2話 楠木さん
土曜日
普段はベッドで夢見心地でうつらうつらとしている時間帯なのに、私は何故か大阪駅の改札前のベンチに座っていた。
「はあ、なんで私はこんなところに座ってるんや・・・なんでや!なんでや!」
楠木さんに強引に誘われた事を断りきれなかった自分の意志薄弱さを呪いながら、眠気を振り払うためにコンビニカフェのカフェオレを一口啜る。
眠気の中で鼻腔をくすぐるコーヒーの香りに喉を伝わる甘苦い味わいが悔やむ心を落ち着けるような気がした。
「まっ、しゃあないな・・・」
カフェオレのお陰で少しだけ眠気が醒め、そのお陰で『折角だから楽しもう』と言う気持ちが生まれてきた気がした。

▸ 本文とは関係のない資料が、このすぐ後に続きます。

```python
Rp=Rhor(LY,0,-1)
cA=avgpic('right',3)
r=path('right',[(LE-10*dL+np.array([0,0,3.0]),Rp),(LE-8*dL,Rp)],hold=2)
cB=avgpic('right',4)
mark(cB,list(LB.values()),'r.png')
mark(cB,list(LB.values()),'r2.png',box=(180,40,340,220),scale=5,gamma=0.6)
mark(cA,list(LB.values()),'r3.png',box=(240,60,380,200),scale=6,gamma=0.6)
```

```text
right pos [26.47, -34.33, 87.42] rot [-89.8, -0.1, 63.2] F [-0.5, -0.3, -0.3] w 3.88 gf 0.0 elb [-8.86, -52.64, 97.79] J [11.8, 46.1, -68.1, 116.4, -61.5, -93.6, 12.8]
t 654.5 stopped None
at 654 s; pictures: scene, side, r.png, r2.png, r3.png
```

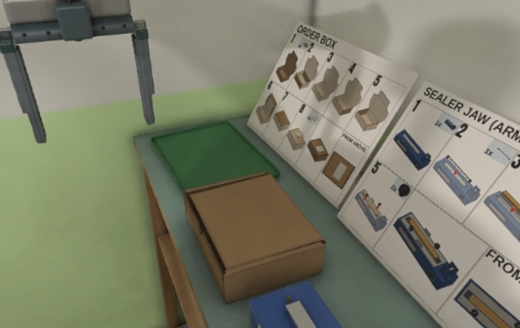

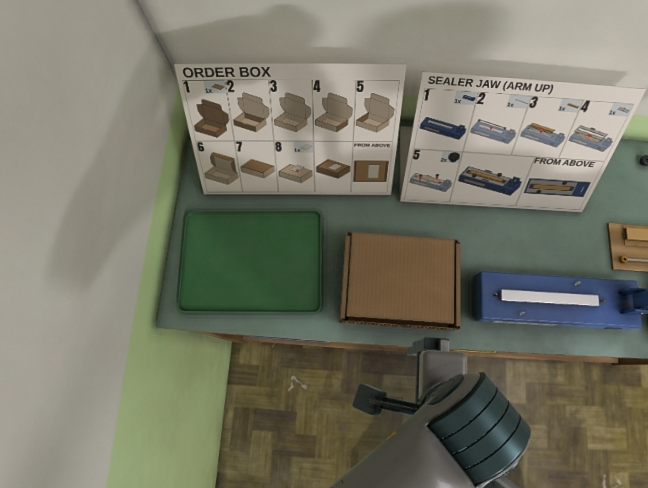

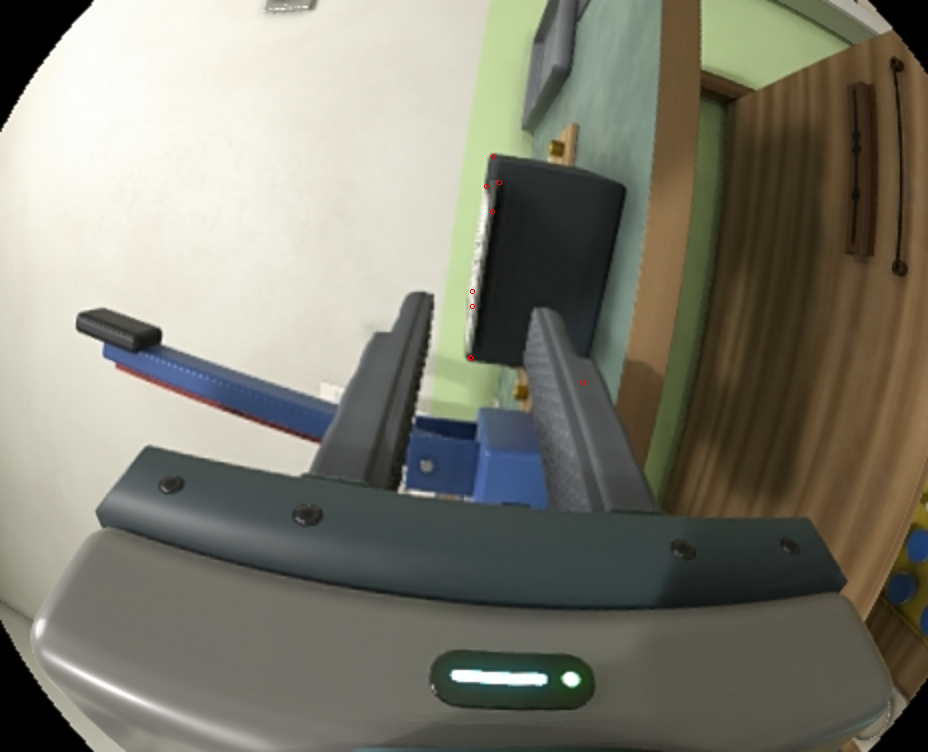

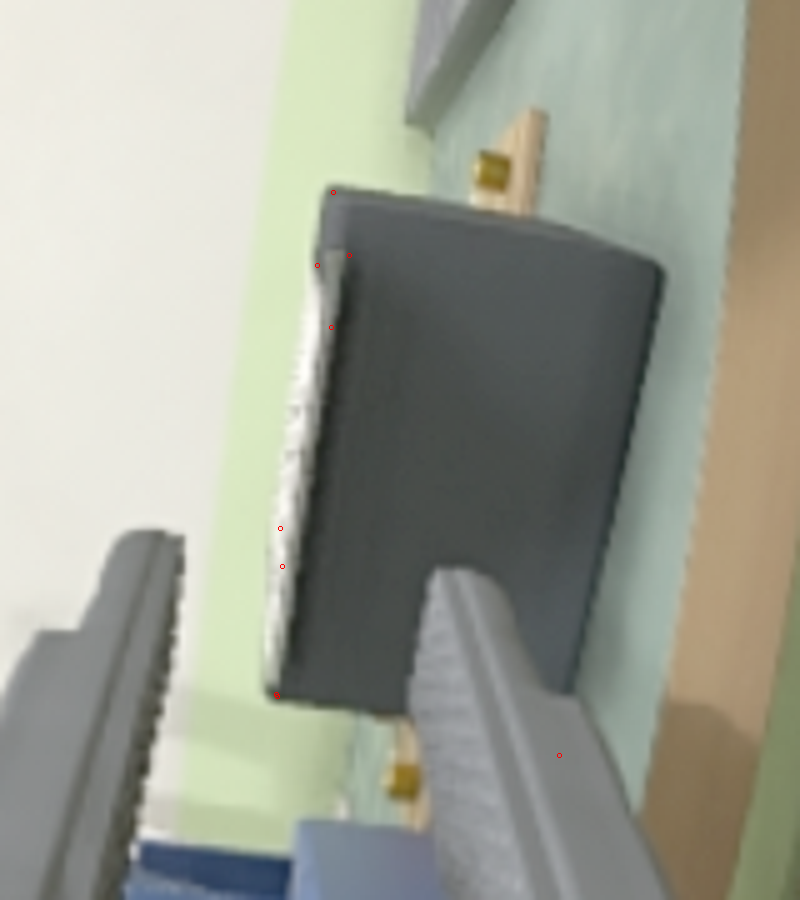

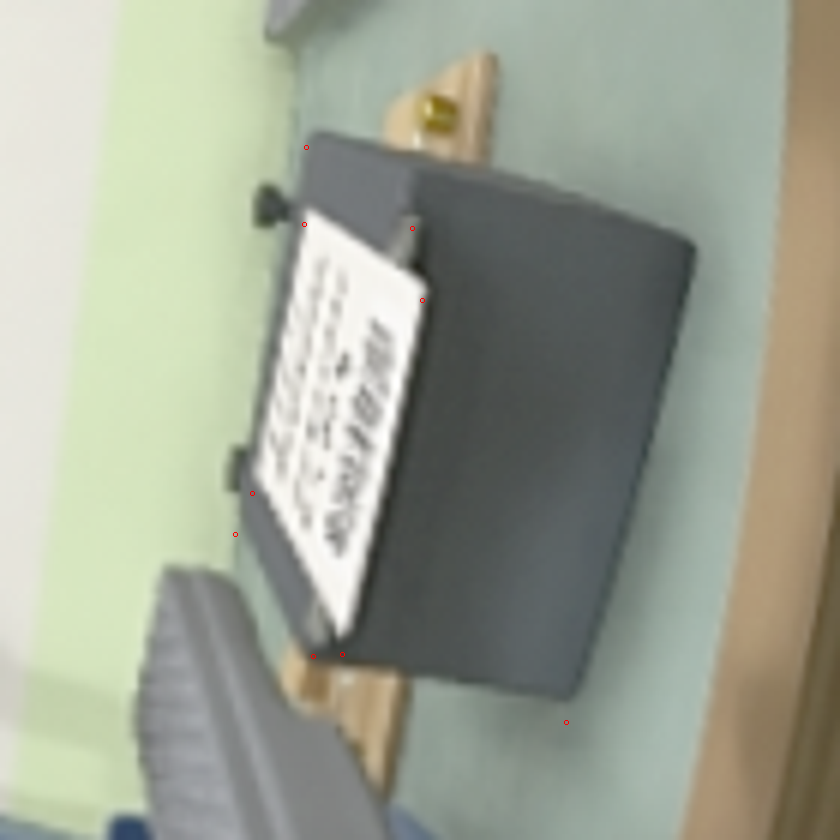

楠木さんとはそれほど話した覚えはないけれども、そもそも私はお姉ちゃん子だったから、姉妹仲は無茶苦茶良くて、お姉ちゃんの友達にはたくさん可愛がられている気がするけど、同い年の友達とはそこまで深い仲ではないような気がする。
多少強引とはいえ、楠木さんが声を掛けてきたことは同い年の友達ともっと交友関係を深めるチャンスかもしれない。
強引に引っ張られるくらいが丁度いいのかも?
そう心の中で思い直したのである。
悔やむべきはお城みたいなおじいちゃんが好きそうな場所より、東京という名の千葉にあるネズミの楽園やったら良かったのだけれど・・・
「ネズミーやったらなあ・・・」
朝から人通りが多い改札の前でついつい私の悪い癖である独り言が出てしまっていた。
そんなタイミングで眼の前にヌッと現れたのは、綺麗なストレートヘアにシンプルな白のTシャツに、デニムのパンツを履いて、キャップを被ったモデルみたいな女の子が私の前に現れたのだ。
楠木さんは身長は160cm程度で平均より少し上くらい、更にルックスの良さなどが手伝ってシンプルなコーデなのに物凄く良いのだ。
それと比べて適当にクローゼットにしまっていた胸元にフリルの付いたキャミソールに薄手のカーディガンを羽織って、適当に黒のショートパンツを履いてきた私を自分で情けなく感じる。
「ネズミーもいいけどお城はもっと良いよ!」
楠木さんはそんな綺麗な見た目とは裏腹に、誰もがどんな観光地よりも格上に置くネズミーよりも、お城の方が上だとのたまう変わり者なのが本当に残念なのだ。